Девушка с жемчужной сережкой (Шевалье) - страница 44

— Одна из служанок. Таннеке, принеси нам, пожалуйста, вина.

— Пусть вино принесет служанка с большими глазами, — распорядился Ван Рейвен. — Иду, дорогая, — сказал он жене, которая уже поднималась по лестнице.

Мы с Таннеке стояли рядом — она в раздражении, я в растерянности. Что это ему вздумалось?

— Ну чего стоишь? — крикнула Катарина. — Ты слышала, что он сказал. Неси вино!

И она принялась карабкаться по лестнице вслед за Марией Тинс, подтягивая грузное тело за перила.

Я пошла в комнату девочек, нашла там бокалы, протерла пять бокалов фартуком и поставила на поднос. Затем я стала искать в кухне вино. Я не знала, где его держат, — в доме редко пили вино. Оскорбленная Таннеке куда-то исчезла. Я боялась, что вино находится в одном из шкафов под замком и что мне придется идти к Катарине за ключом.

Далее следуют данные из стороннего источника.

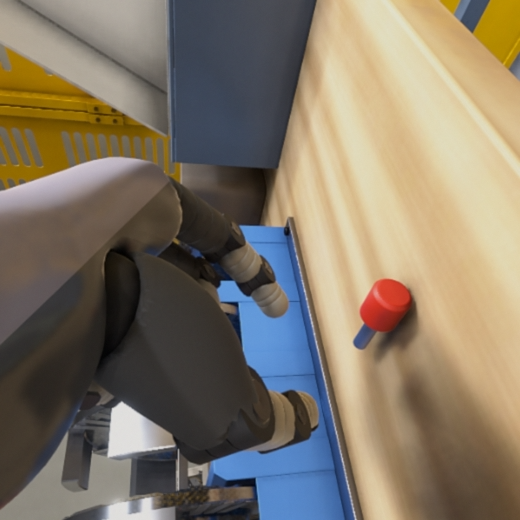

К счастью, Мария Тинс это, по-видимому, предвидела. В комнате с распятием на столе стоял полный вина кувшин с оловянной крышкой. Я поставила кувшин на поднос и понесла вино наверх, предварительно поправив капор, воротник и фартук, как сделали мои хозяйки.

Когда я вошла в мастерскую, они все стояли перед картиной.

— Ты опять превзошел себя, — сказал Ван Рейвен. — Тебе нравится, дорогая? — спросил он жену.

— Конечно, — ответила она. Свет из окна падал ей на лицо, делая ее почти красивой.

Когда я поставила поднос на стол, который мы с хозяином подвинули к стене утром, ко мне подошла Мария Тинс.

— Я этим займусь, — прошептала она. — А ты быстрей уходи.

Уже на лестнице я услышала слова Ван Рейвена:

— Где эта большеглазая служанка? Уже ушла? А я хотел хорошенько ее рассмотреть.

— Ну при чем тут какая-то служанка? — веселым голосом воскликнула Катарина. — Рассматривайте лучше картину.

Я вышла наружу и села на скамейку рядом с Таннеке, которая не произнесла ни слова. Мы молча занялись манжетами, прислушиваясь к доносившимся сверху голосам.

Когда они спустились, я ушла за угол дома и так стояла, прижавшись к теплой кирпичной стене, пока они не ушли.

Позже пришел слуга Ван Рейвенов и поднялся в мастерскую. Я не видела, как он уходил, потому что пришли девочки и попросили меня развести в очаге огонь — они собирались печь яблоки.

На следующее утро картины в мастерской не было. Мне так и не удалось взглянуть на нее в последний раз.


Придя в то утро в мясной ряд, я услышала, как какой-то мужчина сказал, что карантин сняли. Я поспешила к палатке Питера. Оба, отец и сын, были там, и несколько человек стояли в очереди. Не обращая на них внимания, я подошла к Питеру-младшему и спросила:

— Вы можете меня быстро обслужить? Мне надо пойти узнать, что делается дома. Три фунта языка и три фунта сосисок.